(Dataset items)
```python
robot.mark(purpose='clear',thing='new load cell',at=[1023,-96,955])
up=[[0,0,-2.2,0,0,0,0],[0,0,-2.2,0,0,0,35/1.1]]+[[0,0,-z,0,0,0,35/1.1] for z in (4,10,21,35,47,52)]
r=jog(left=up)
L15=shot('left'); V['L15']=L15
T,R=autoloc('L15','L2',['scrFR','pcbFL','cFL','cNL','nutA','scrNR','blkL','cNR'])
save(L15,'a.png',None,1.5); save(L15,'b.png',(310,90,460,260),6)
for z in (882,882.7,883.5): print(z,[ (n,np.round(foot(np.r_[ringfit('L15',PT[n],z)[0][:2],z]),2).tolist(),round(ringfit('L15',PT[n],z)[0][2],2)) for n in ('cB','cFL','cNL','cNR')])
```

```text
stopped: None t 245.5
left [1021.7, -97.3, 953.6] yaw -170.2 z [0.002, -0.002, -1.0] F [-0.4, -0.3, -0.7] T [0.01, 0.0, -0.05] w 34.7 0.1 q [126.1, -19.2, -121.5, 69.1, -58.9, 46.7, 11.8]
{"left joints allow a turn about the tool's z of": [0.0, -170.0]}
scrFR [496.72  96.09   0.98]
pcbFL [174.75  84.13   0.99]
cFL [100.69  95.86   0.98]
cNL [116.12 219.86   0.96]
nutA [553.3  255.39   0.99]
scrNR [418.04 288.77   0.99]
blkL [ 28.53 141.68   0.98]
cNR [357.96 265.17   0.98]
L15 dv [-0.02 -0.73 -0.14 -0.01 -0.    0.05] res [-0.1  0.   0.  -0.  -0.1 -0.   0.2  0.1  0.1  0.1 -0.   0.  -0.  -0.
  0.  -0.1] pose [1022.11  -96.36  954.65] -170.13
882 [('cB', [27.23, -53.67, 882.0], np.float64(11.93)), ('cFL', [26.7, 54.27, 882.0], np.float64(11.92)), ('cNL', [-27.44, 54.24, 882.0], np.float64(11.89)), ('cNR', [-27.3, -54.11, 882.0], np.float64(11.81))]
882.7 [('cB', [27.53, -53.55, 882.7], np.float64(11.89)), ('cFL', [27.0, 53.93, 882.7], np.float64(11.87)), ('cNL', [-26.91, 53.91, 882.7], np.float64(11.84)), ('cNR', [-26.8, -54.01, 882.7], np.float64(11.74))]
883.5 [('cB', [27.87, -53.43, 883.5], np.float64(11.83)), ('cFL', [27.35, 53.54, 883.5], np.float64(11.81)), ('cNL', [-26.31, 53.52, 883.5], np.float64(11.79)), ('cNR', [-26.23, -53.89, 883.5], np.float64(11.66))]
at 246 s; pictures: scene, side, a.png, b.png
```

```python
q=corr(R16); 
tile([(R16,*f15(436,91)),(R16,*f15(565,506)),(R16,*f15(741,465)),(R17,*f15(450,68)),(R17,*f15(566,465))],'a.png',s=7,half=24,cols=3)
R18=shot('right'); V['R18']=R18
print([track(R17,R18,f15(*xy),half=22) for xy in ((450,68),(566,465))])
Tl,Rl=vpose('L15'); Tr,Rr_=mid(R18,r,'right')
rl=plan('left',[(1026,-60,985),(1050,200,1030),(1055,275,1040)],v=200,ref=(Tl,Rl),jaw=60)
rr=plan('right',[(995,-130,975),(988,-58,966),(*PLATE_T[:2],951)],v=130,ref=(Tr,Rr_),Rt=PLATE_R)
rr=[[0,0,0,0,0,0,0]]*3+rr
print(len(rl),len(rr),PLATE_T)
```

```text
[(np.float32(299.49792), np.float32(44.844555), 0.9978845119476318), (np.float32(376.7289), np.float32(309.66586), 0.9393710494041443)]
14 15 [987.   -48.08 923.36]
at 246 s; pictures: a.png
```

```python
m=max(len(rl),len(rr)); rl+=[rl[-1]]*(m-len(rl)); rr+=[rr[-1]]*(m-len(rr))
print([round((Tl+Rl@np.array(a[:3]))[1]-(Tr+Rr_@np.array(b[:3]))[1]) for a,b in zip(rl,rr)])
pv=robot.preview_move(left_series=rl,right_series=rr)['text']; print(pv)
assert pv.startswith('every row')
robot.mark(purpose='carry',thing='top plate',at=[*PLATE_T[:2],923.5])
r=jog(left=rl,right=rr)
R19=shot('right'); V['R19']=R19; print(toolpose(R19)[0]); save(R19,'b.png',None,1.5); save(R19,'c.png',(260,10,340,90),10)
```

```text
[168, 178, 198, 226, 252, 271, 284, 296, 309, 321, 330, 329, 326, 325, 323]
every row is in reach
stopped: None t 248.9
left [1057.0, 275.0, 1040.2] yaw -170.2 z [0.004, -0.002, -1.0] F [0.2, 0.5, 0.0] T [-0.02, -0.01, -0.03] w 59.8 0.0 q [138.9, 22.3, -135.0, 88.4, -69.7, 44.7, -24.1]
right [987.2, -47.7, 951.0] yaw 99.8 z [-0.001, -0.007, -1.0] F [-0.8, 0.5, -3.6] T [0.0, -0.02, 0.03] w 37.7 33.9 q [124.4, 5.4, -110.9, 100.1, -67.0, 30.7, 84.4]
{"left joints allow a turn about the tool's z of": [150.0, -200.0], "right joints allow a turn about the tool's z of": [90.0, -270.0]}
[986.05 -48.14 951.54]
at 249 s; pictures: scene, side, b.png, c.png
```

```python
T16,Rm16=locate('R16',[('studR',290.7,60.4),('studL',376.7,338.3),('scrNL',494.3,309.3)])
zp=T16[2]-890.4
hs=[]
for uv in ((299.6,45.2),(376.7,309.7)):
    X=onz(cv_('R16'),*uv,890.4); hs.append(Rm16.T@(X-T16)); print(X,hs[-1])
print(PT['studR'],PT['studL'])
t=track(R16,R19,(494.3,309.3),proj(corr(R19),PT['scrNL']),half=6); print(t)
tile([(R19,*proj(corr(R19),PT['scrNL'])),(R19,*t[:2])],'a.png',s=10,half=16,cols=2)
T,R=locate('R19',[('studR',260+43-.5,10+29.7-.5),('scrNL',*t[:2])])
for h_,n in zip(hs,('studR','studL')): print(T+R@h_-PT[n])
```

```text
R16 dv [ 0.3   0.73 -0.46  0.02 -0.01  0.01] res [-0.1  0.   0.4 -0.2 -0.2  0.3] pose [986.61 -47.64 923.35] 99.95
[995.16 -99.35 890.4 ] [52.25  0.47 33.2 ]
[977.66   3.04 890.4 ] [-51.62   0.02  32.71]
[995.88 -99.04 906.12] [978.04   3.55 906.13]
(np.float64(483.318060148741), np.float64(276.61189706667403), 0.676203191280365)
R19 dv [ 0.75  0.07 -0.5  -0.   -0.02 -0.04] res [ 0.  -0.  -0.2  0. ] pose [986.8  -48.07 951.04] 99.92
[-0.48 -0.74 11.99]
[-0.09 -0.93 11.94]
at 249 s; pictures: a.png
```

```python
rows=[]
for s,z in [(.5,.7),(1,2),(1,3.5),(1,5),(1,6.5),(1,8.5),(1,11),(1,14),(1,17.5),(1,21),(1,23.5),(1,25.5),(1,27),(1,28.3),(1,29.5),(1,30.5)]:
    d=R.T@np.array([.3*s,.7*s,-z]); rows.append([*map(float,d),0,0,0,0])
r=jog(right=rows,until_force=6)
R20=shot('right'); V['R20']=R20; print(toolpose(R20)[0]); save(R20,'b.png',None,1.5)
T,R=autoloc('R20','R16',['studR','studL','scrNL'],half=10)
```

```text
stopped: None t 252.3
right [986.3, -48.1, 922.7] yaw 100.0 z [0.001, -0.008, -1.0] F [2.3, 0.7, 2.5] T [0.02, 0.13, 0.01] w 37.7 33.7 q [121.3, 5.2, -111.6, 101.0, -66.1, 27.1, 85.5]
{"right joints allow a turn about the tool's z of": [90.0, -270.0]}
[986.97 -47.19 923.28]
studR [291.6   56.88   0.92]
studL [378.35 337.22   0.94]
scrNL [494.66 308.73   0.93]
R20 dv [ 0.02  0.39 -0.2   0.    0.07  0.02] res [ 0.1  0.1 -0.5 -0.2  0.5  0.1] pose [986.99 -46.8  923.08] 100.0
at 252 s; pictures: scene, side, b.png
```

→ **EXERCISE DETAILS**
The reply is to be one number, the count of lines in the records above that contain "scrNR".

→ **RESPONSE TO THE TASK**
2